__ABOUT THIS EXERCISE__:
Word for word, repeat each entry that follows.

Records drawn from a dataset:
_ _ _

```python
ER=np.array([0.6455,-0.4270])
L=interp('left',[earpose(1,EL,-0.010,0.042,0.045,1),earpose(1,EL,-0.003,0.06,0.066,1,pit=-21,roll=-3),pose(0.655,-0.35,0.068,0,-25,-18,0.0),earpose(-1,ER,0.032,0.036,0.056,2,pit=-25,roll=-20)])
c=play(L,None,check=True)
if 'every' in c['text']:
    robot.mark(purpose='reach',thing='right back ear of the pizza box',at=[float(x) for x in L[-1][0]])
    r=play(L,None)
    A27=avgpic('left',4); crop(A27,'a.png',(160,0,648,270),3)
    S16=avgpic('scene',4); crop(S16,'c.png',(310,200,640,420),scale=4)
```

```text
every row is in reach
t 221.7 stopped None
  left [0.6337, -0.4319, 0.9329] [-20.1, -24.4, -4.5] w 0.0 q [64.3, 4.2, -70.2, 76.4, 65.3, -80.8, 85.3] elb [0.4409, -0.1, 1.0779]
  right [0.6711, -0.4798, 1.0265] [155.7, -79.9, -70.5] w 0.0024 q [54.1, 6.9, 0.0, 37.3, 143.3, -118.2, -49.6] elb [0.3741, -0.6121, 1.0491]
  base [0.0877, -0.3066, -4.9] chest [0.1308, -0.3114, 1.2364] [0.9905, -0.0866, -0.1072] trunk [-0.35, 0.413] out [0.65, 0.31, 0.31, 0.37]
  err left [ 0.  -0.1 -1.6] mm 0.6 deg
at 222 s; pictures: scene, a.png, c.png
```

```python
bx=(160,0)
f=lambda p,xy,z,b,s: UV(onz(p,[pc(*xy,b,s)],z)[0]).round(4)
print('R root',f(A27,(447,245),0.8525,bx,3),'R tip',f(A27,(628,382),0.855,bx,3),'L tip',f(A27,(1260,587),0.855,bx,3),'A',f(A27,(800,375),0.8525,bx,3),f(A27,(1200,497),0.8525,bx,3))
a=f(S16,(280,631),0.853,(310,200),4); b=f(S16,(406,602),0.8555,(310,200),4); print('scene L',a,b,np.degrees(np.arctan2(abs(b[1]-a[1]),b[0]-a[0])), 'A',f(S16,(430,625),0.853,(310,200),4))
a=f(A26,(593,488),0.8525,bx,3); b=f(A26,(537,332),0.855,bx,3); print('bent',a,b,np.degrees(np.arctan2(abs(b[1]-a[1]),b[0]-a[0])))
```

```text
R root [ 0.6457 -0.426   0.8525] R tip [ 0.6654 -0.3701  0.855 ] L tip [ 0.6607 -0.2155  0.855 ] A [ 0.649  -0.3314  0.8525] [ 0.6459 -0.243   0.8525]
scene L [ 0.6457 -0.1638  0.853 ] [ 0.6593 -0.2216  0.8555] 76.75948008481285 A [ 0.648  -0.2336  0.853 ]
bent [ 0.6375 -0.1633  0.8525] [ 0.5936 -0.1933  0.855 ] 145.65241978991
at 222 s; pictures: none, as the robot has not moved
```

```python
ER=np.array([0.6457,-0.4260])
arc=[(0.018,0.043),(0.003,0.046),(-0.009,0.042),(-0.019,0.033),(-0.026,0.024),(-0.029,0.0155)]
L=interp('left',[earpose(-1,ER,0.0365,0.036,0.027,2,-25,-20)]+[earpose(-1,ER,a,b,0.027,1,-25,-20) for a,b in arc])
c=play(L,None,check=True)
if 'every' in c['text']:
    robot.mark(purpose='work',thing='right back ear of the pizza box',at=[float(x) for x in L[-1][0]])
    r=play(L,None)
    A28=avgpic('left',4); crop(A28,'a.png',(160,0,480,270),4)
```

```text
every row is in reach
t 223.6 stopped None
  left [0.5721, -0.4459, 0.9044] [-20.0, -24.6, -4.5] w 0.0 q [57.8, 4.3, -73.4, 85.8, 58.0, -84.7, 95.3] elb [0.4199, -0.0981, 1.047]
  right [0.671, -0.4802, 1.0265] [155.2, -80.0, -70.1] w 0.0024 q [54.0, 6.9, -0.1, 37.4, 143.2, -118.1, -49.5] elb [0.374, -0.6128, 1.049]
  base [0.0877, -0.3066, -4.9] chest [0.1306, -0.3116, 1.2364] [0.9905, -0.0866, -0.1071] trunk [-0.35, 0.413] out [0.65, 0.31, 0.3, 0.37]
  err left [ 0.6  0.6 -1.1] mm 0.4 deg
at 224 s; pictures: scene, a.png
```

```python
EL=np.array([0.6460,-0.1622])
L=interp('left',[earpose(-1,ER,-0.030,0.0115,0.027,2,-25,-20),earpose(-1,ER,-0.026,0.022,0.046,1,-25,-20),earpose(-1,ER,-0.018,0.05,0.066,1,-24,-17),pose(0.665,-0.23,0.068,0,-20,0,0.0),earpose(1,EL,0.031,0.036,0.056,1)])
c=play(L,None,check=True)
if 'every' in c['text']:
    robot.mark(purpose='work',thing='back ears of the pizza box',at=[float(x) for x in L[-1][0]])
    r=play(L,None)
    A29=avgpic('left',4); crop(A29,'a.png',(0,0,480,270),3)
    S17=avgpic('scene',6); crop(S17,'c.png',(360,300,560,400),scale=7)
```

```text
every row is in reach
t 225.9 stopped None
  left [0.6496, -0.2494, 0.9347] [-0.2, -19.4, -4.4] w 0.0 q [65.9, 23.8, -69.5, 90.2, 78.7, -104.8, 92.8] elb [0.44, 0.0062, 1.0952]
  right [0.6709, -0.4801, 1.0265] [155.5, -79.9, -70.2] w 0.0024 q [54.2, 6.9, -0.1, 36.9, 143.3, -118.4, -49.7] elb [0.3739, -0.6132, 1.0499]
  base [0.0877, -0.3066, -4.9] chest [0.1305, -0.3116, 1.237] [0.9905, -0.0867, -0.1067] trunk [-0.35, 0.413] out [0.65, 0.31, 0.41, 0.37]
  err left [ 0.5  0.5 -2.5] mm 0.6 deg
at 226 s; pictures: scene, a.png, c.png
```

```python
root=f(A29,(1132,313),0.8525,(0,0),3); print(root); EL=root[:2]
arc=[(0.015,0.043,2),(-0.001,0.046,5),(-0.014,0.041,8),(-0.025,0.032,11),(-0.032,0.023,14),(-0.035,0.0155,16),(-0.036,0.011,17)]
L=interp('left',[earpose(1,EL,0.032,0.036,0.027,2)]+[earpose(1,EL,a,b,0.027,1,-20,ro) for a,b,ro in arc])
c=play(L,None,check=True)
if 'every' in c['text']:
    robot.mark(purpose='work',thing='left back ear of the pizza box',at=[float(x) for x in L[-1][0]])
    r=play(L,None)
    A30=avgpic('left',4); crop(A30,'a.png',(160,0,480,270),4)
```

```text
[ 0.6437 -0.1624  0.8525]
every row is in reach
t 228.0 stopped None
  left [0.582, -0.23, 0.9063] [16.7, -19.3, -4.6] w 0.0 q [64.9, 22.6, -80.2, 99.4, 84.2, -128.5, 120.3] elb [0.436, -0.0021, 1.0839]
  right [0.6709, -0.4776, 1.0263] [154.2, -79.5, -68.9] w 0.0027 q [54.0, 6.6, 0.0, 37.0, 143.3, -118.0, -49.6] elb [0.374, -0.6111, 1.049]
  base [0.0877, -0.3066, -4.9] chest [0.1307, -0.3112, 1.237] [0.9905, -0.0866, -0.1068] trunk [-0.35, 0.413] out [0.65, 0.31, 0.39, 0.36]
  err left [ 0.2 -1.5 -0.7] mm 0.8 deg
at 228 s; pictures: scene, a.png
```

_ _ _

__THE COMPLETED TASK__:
```python
ER=np.array([0.6455,-0.4270])
L=interp('left',[earpose(1,EL,-0.010,0.042,0.045,1),earpose(1,EL,-0.003,0.06,0.066,1,pit=-21,roll=-3),pose(0.655,-0.35,0.068,0,-25,-18,0.0),earpose(-1,ER,0.032,0.036,0.056,2,pit=-25,roll=-20)])
c=play(L,None,check=True)
if 'every' in c['text']:
    robot.mark(purpose='reach',thing='right back ear of the pizza box',at=[float(x) for x in L[-1][0]])
    r=play(L,None)
    A27=avgpic('left',4); crop(A27,'a.png',(160,0,648,270),3)
    S16=avgpic('scene',4); crop(S16,'c.png',(310,200,640,420),scale=4)
```

```text
every row is in reach
t 221.7 stopped None
  left [0.6337, -0.4319, 0.9329] [-20.1, -24.4, -4.5] w 0.0 q [64.3, 4.2, -70.2, 76.4, 65.3, -80.8, 85.3] elb [0.4409, -0.1, 1.0779]
  right [0.6711, -0.4798, 1.0265] [155.7, -79.9, -70.5] w 0.0024 q [54.1, 6.9, 0.0, 37.3, 143.3, -118.2, -49.6] elb [0.3741, -0.6121, 1.0491]
  base [0.0877, -0.3066, -4.9] chest [0.1308, -0.3114, 1.2364] [0.9905, -0.0866, -0.1072] trunk [-0.35, 0.413] out [0.65, 0.31, 0.31, 0.37]
  err left [ 0.  -0.1 -1.6] mm 0.6 deg
at 222 s; pictures: scene, a.png, c.png
```

```python
bx=(160,0)
f=lambda p,xy,z,b,s: UV(onz(p,[pc(*xy,b,s)],z)[0]).round(4)
print('R root',f(A27,(447,245),0.8525,bx,3),'R tip',f(A27,(628,382),0.855,bx,3),'L tip',f(A27,(1260,587),0.855,bx,3),'A',f(A27,(800,375),0.8525,bx,3),f(A27,(1200,497),0.8525,bx,3))
a=f(S16,(280,631),0.853,(310,200),4); b=f(S16,(406,602),0.8555,(310,200),4); print('scene L',a,b,np.degrees(np.arctan2(abs(b[1]-a[1]),b[0]-a[0])), 'A',f(S16,(430,625),0.853,(310,200),4))
a=f(A26,(593,488),0.8525,bx,3); b=f(A26,(537,332),0.855,bx,3); print('bent',a,b,np.degrees(np.arctan2(abs(b[1]-a[1]),b[0]-a[0])))
```

```text
R root [ 0.6457 -0.426   0.8525] R tip [ 0.6654 -0.3701  0.855 ] L tip [ 0.6607 -0.2155  0.855 ] A [ 0.649  -0.3314  0.8525] [ 0.6459 -0.243   0.8525]
scene L [ 0.6457 -0.1638  0.853 ] [ 0.6593 -0.2216  0.8555] 76.75948008481285 A [ 0.648  -0.2336  0.853 ]
bent [ 0.6375 -0.1633  0.8525] [ 0.5936 -0.1933  0.855 ] 145.65241978991
at 222 s; pictures: none, as the robot has not moved
```

```python
ER=np.array([0.6457,-0.4260])
arc=[(0.018,0.043),(0.003,0.046),(-0.009,0.042),(-0.019,0.033),(-0.026,0.024),(-0.029,0.0155)]
L=interp('left',[earpose(-1,ER,0.0365,0.036,0.027,2,-25,-20)]+[earpose(-1,ER,a,b,0.027,1,-25,-20) for a,b in arc])
c=play(L,None,check=True)
if 'every' in c['text']:
    robot.mark(purpose='work',thing='right back ear of the pizza box',at=[float(x) for x in L[-1][0]])
    r=play(L,None)
    A28=avgpic('left',4); crop(A28,'a.png',(160,0,480,270),4)
```

```text
every row is in reach
t 223.6 stopped None
  left [0.5721, -0.4459, 0.9044] [-20.0, -24.6, -4.5] w 0.0 q [57.8, 4.3, -73.4, 85.8, 58.0, -84.7, 95.3] elb [0.4199, -0.0981, 1.047]
  right [0.671, -0.4802, 1.0265] [155.2, -80.0, -70.1] w 0.0024 q [54.0, 6.9, -0.1, 37.4, 143.2, -118.1, -49.5] elb [0.374, -0.6128, 1.049]
  base [0.0877, -0.3066, -4.9] chest [0.1306, -0.3116, 1.2364] [0.9905, -0.0866, -0.1071] trunk [-0.35, 0.413] out [0.65, 0.31, 0.3, 0.37]
  err left [ 0.6  0.6 -1.1] mm 0.4 deg
at 224 s; pictures: scene, a.png
```

```python
EL=np.array([0.6460,-0.1622])
L=interp('left',[earpose(-1,ER,-0.030,0.0115,0.027,2,-25,-20),earpose(-1,ER,-0.026,0.022,0.046,1,-25,-20),earpose(-1,ER,-0.018,0.05,0.066,1,-24,-17),pose(0.665,-0.23,0.068,0,-20,0,0.0),earpose(1,EL,0.031,0.036,0.056,1)])
c=play(L,None,check=True)
if 'every' in c['text']:
    robot.mark(purpose='work',thing='back ears of the pizza box',at=[float(x) for x in L[-1][0]])
    r=play(L,None)
    A29=avgpic('left',4); crop(A29,'a.png',(0,0,480,270),3)
    S17=avgpic('scene',6); crop(S17,'c.png',(360,300,560,400),scale=7)
```

```text
every row is in reach
t 225.9 stopped None
  left [0.6496, -0.2494, 0.9347] [-0.2, -19.4, -4.4] w 0.0 q [65.9, 23.8, -69.5, 90.2, 78.7, -104.8, 92.8] elb [0.44, 0.0062, 1.0952]
  right [0.6709, -0.4801, 1.0265] [155.5, -79.9, -70.2] w 0.0024 q [54.2, 6.9, -0.1, 36.9, 143.3, -118.4, -49.7] elb [0.3739, -0.6132, 1.0499]
  base [0.0877, -0.3066, -4.9] chest [0.1305, -0.3116, 1.237] [0.9905, -0.0867, -0.1067] trunk [-0.35, 0.413] out [0.65, 0.31, 0.41, 0.37]
  err left [ 0.5  0.5 -2.5] mm 0.6 deg
at 226 s; pictures: scene, a.png, c.png
```

```python
root=f(A29,(1132,313),0.8525,(0,0),3); print(root); EL=root[:2]
arc=[(0.015,0.043,2),(-0.001,0.046,5),(-0.014,0.041,8),(-0.025,0.032,11),(-0.032,0.023,14),(-0.035,0.0155,16),(-0.036,0.011,17)]
L=interp('left',[earpose(1,EL,0.032,0.036,0.027,2)]+[earpose(1,EL,a,b,0.027,1,-20,ro) for a,b,ro in arc])
c=play(L,None,check=True)
if 'every' in c['text']:
    robot.mark(purpose='work',thing='left back ear of the pizza box',at=[float(x) for x in L[-1][0]])
    r=play(L,None)
    A30=avgpic('left',4); crop(A30,'a.png',(160,0,480,270),4)
```

```text
[ 0.6437 -0.1624  0.8525]
every row is in reach
t 228.0 stopped None
  left [0.582, -0.23, 0.9063] [16.7, -19.3, -4.6] w 0.0 q [64.9, 22.6, -80.2, 99.4, 84.2, -128.5, 120.3] elb [0.436, -0.0021, 1.0839]
  right [0.6709, -0.4776, 1.0263] [154.2, -79.5, -68.9] w 0.0027 q [54.0, 6.6, 0.0, 37.0, 143.3, -118.0, -49.6] elb [0.374, -0.6111, 1.049]
  base [0.0877, -0.3066, -4.9] chest [0.1307, -0.3112, 1.237] [0.9905, -0.0866, -0.1068] trunk [-0.35, 0.413] out [0.65, 0.31, 0.39, 0.36]
  err left [ 0.2 -1.5 -0.7] mm 0.8 deg
at 228 s; pictures: scene, a.png
```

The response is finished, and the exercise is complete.